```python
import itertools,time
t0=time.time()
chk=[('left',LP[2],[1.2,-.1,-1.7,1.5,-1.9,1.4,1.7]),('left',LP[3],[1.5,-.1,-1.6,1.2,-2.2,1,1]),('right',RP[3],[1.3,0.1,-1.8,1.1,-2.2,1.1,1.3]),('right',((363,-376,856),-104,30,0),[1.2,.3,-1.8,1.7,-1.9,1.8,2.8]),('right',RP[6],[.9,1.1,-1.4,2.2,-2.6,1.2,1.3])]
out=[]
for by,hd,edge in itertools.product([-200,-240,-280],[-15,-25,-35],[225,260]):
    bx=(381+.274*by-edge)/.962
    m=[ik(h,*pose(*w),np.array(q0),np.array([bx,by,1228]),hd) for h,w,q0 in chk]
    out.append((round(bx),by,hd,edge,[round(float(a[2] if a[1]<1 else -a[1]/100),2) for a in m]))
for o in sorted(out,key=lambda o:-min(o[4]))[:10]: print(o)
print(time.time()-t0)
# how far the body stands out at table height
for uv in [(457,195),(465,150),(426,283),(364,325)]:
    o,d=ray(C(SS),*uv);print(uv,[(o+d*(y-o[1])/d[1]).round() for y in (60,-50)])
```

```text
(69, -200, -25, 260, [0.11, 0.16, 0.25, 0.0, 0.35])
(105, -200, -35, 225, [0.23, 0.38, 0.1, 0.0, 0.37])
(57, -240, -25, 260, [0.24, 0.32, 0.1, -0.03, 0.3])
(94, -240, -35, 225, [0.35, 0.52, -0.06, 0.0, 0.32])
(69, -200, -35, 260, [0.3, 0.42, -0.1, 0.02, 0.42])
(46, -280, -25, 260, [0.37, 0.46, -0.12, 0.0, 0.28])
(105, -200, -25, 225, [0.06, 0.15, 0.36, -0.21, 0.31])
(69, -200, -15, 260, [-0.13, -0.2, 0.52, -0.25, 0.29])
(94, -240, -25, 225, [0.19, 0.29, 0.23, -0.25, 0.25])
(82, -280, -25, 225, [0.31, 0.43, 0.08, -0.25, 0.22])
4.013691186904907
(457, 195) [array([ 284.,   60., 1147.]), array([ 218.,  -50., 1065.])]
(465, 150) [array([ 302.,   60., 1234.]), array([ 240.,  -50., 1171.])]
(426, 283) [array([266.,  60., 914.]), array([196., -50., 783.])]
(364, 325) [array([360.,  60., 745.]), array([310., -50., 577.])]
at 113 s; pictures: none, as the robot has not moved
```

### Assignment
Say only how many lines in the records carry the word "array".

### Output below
5